The problem, he asserts, is a positivistic, materalistic form of science that:
first excludes a priori final and formal causes, then investigates nature under the reductive mode of mechanism (efficient and material causes), and then turns around to claim both final and formal causes are obviously unreal, and also that its mode of knowing the corporeal world takes priority over all other forms of human knowledge.

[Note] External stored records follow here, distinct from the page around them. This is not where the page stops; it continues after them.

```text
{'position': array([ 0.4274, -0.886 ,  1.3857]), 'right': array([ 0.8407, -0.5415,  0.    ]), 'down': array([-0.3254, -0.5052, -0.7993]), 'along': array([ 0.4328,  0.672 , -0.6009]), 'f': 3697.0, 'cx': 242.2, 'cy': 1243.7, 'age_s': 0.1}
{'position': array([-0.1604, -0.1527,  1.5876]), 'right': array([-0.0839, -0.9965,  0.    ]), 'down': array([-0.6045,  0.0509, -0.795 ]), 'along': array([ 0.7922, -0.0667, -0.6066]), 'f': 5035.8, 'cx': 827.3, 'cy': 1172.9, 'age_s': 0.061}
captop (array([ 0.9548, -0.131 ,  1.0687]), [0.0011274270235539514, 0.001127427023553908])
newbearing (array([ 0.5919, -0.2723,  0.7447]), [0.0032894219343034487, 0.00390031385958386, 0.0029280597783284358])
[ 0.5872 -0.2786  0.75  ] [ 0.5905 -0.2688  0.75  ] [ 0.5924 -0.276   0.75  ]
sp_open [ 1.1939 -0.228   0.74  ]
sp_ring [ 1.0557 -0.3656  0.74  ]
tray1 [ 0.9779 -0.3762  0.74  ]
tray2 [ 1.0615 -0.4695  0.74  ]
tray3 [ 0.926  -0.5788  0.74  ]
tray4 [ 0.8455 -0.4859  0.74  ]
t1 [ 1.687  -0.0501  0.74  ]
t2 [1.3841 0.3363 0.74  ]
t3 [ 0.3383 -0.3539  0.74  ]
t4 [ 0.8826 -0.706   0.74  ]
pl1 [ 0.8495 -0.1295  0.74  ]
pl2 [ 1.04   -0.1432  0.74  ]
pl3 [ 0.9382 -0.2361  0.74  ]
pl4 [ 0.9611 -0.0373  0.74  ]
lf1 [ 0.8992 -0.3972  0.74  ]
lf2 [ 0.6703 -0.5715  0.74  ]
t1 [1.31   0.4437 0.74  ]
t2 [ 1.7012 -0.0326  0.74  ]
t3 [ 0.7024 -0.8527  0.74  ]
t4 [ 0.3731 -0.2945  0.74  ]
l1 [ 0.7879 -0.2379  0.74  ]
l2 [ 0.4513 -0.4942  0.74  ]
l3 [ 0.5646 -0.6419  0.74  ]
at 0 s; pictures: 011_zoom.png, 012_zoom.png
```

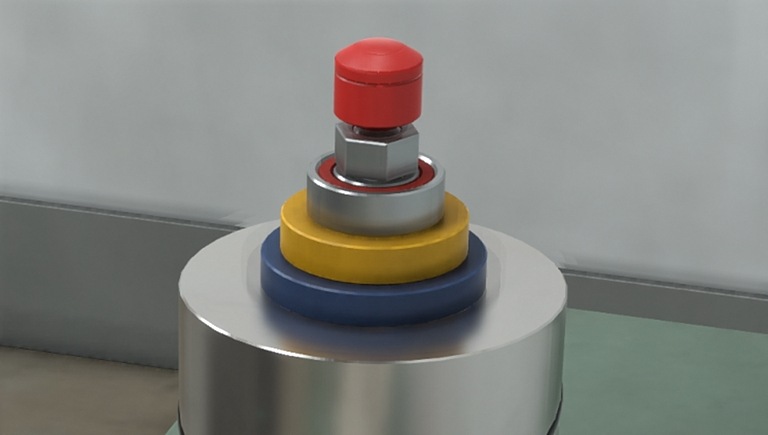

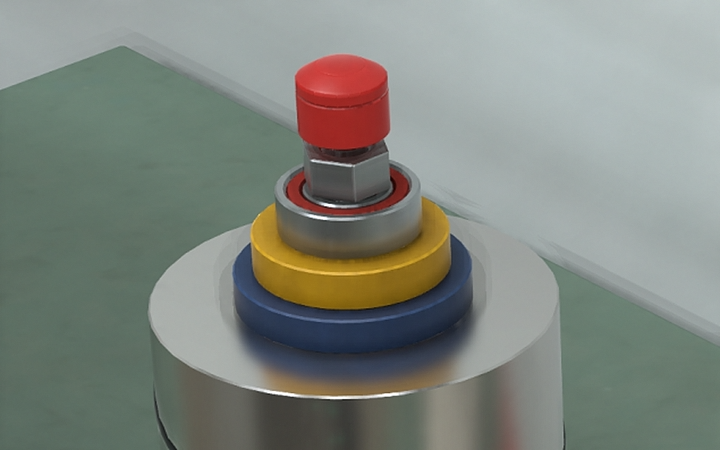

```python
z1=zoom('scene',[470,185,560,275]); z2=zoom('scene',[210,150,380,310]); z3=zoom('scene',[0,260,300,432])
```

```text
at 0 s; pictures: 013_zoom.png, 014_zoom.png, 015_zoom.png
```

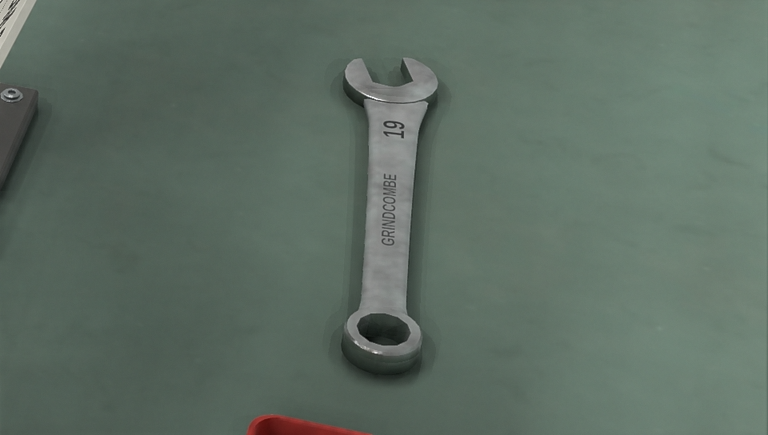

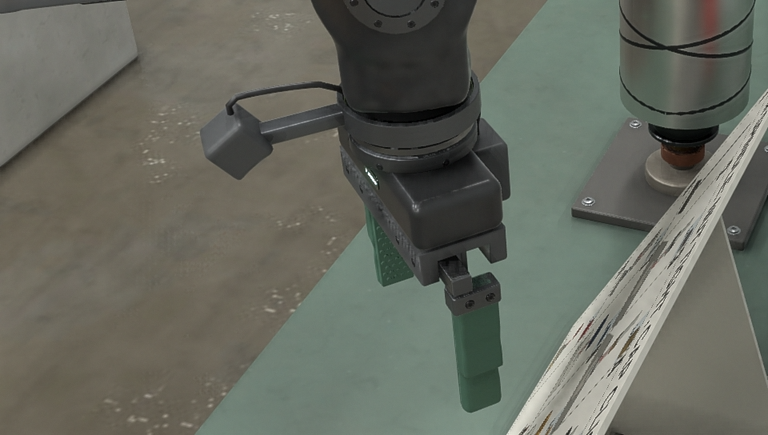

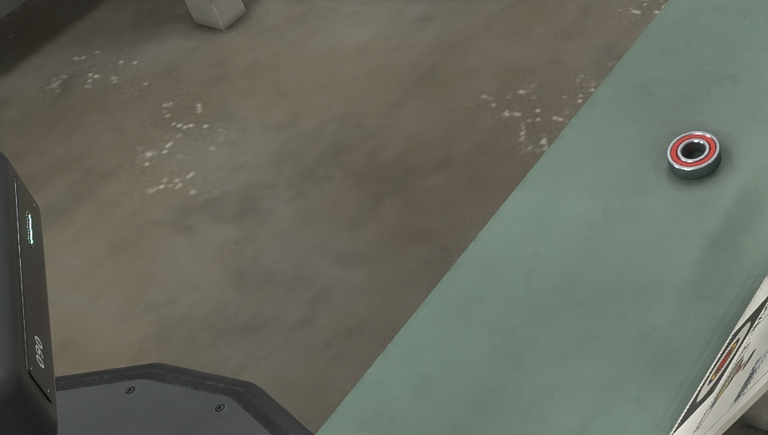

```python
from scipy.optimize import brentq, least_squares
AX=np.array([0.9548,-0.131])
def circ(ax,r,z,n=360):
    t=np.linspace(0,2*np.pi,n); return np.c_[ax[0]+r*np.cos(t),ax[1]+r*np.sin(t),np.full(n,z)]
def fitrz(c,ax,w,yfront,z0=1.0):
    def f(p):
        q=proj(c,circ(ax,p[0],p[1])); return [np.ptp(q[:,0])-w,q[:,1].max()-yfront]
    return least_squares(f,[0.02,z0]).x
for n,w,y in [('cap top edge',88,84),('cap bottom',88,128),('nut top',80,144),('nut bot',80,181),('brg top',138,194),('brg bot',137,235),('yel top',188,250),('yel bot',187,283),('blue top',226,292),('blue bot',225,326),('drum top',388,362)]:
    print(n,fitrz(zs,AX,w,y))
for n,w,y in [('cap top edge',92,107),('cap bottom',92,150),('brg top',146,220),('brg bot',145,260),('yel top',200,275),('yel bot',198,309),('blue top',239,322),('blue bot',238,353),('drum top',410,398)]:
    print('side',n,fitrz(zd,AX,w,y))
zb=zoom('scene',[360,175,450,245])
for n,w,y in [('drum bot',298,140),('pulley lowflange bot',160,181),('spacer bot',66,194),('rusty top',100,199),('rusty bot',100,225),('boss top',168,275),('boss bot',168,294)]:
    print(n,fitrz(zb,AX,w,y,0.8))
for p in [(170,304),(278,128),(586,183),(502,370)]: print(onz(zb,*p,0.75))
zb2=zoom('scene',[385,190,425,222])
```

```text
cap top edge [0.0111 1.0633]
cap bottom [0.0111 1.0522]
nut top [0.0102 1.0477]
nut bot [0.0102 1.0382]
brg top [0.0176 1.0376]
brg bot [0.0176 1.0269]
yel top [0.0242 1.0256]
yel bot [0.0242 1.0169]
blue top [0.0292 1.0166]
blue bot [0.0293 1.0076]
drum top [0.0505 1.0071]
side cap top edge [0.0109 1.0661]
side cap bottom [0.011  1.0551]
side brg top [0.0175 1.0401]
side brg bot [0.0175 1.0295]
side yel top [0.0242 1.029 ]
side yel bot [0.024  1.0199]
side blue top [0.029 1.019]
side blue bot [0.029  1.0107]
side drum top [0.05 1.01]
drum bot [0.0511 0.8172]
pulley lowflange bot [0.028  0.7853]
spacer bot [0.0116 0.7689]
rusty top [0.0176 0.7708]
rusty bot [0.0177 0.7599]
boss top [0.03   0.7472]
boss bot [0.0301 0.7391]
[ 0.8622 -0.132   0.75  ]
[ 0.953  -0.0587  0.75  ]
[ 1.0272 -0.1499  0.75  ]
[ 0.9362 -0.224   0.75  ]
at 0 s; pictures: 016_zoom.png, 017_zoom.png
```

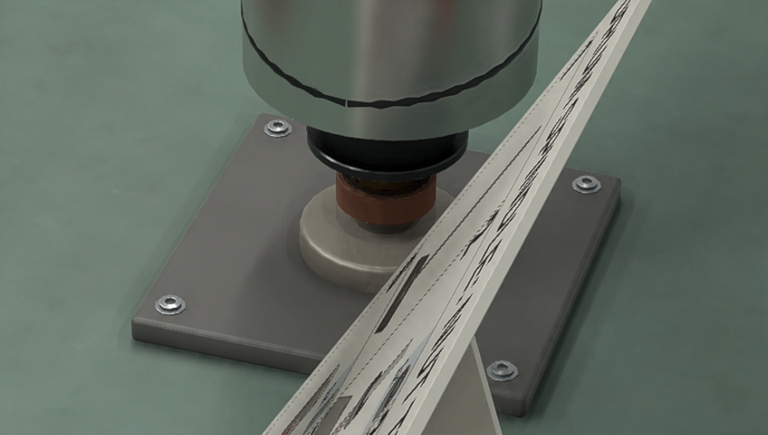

Being mechanistic, modern science is also historicist: It argues that a complete description of the efficient and material causal history of an entity is a complete explanation of the entity itself—in other words, that an understanding of how something came to be is the same as understanding what it is.He calls, instead, for a "modest" form of Darwinism that admits that there are questions that cannot be answered by scientific methodology, but that can be addressed by other, intellectually respectable, modes of thought such as philosophy, theology, and religion.
It's a powerful argument, well made, and one that is deserving of our attention.
Read it here.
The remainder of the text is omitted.